In his first book, Hoffman (Cognitive Science/Univ. of California, Irvine) emphasizes that evolution designed our perceptions “to keep us alive,” so we must take them seriously. “But it is a mistake of logic,” he writes, “to assume that if we must take our senses seriously then we are required—or even entitled—to take them literally….I explain why evolution hid objective reality and endowed us instead with an interface of objects in space and time.” What we observe is simply a virtual world delivered by our senses to help us play the game of life. Having announced this disturbing premise, the author provides a steady stream of explanations of how the brain processes perceptions. Observing a member of the opposite sex, we pick up dozens of sensory cues, run them through an algorithm refined by evolution to evaluate reproductive potential, and reach a conclusion. It’s not a given that the outcome—marriage, or at least children—is ideal.
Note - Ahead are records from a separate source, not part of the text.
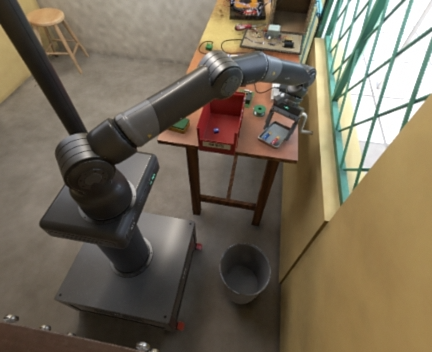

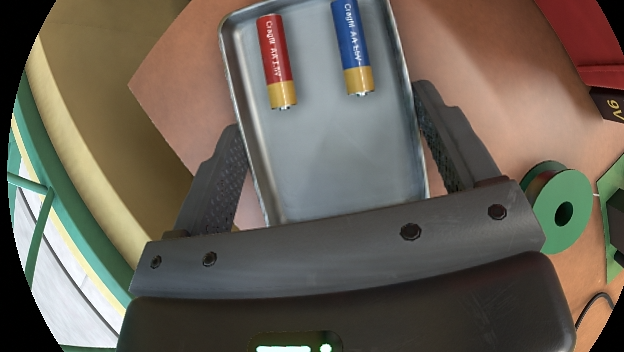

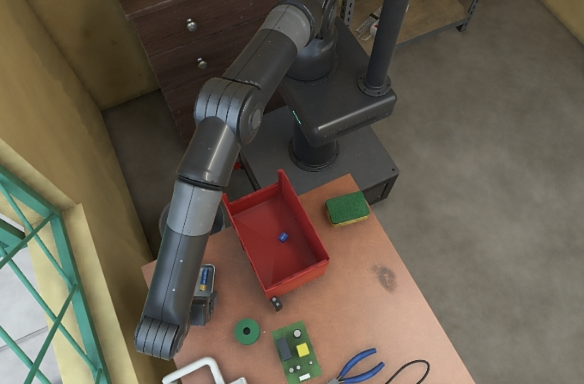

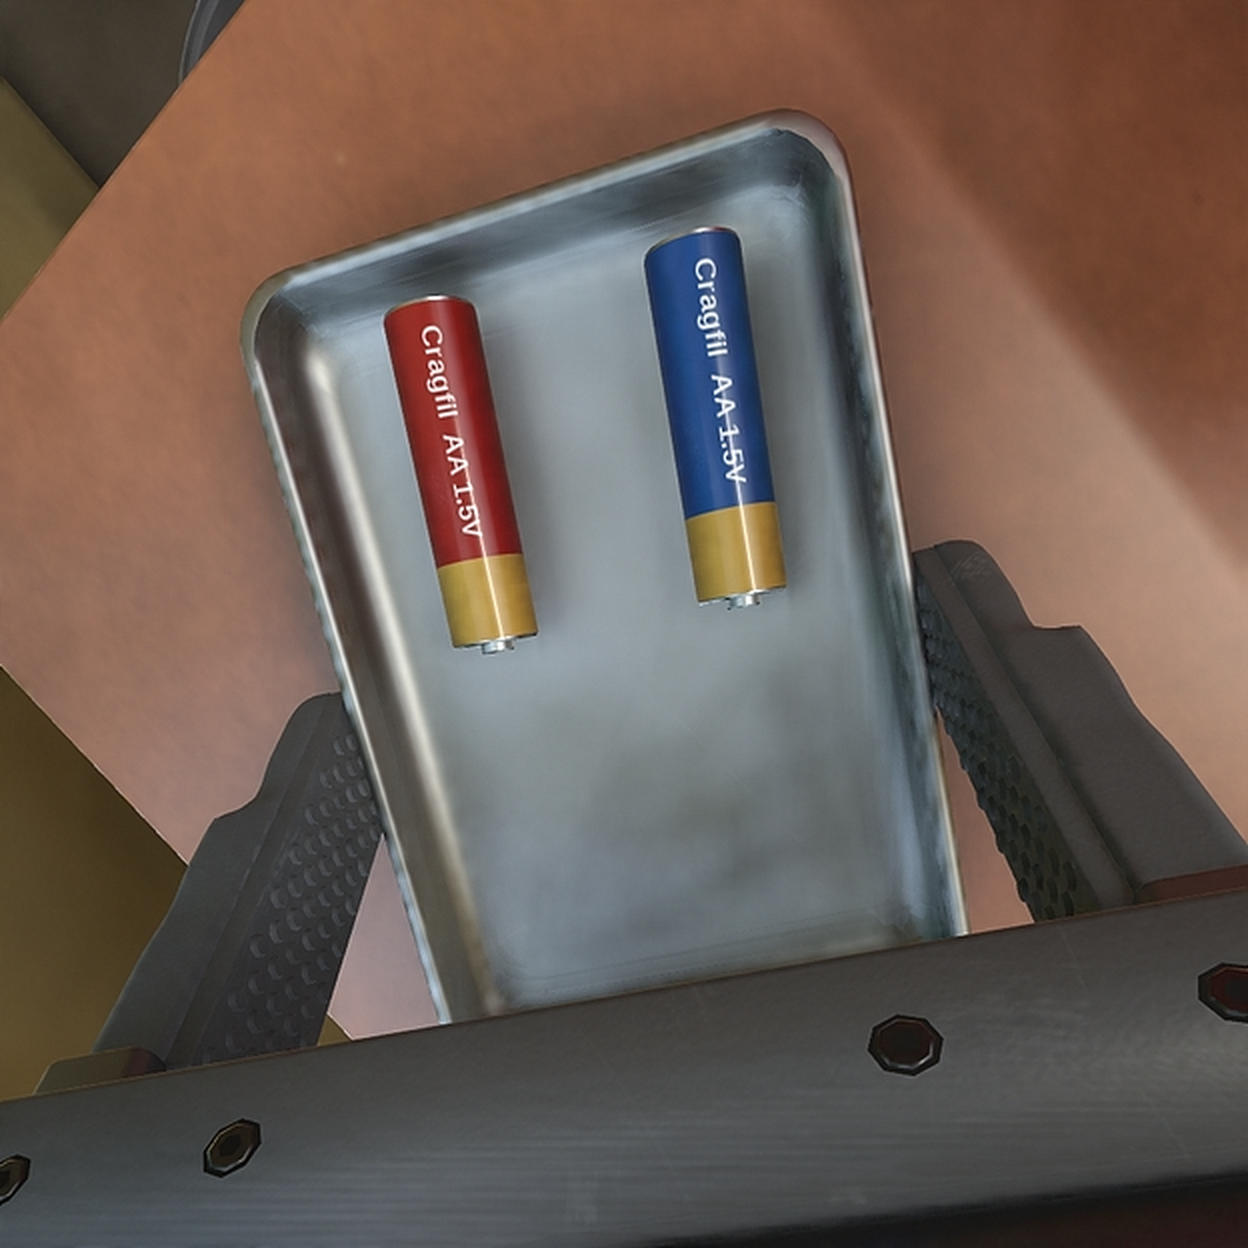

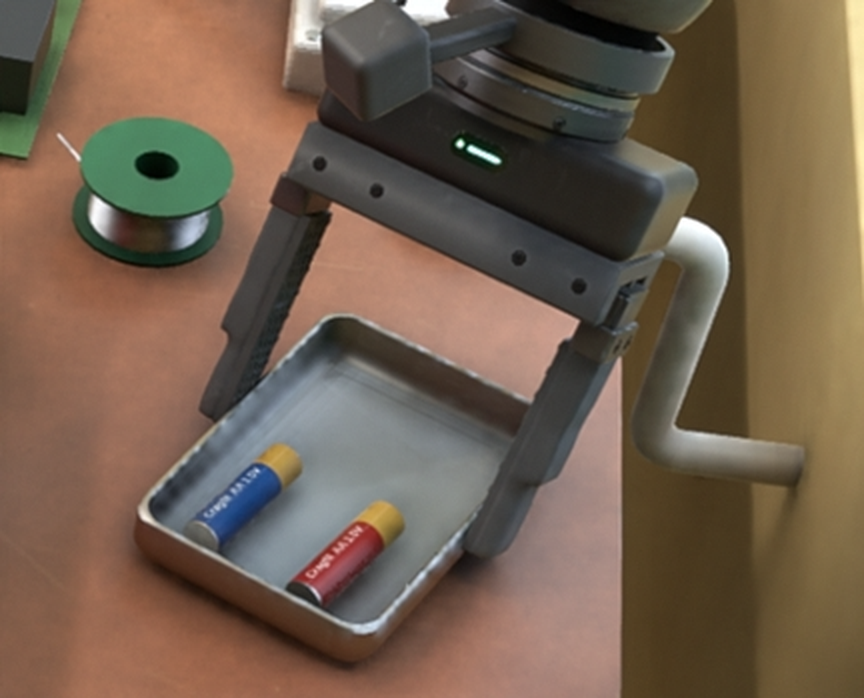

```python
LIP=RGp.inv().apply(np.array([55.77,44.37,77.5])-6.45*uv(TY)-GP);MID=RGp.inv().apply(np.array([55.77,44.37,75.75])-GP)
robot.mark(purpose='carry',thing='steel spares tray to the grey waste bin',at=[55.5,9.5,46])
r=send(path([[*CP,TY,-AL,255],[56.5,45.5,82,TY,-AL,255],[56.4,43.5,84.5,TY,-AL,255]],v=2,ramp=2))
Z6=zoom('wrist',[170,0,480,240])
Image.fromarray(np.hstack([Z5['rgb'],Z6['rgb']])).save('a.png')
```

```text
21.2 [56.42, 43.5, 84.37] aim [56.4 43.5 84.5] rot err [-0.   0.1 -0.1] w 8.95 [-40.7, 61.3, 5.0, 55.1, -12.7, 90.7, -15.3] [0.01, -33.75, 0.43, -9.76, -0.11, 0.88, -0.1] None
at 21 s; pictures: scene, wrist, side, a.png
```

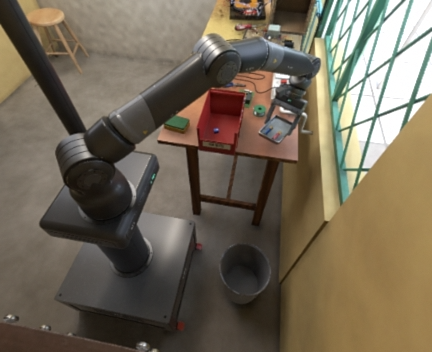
To those who doubt that the world we observe is simply a useful interface such as an icon for a computer text file, Hoffman suggests we look in a mirror. We see expression, flesh, hair, clothes, and other elements, often with a great deal of artificial overlay. The reality—our nature, feelings, experiences—remains hidden. Would we want it any other way? Few readers will be surprised when the author concludes with the evolution of consciousness, a subject that continues to obsess neuroscientists without producing anything more than generalities such as, “conscious experiences are tightly correlated with specific patterns of activity in neural circuits. But no scientific theory that starts with neural circuitry has been able to explain the origin of consciousness.”
A dense, lucid, and often unsettling exploration of how our brains interpret the world.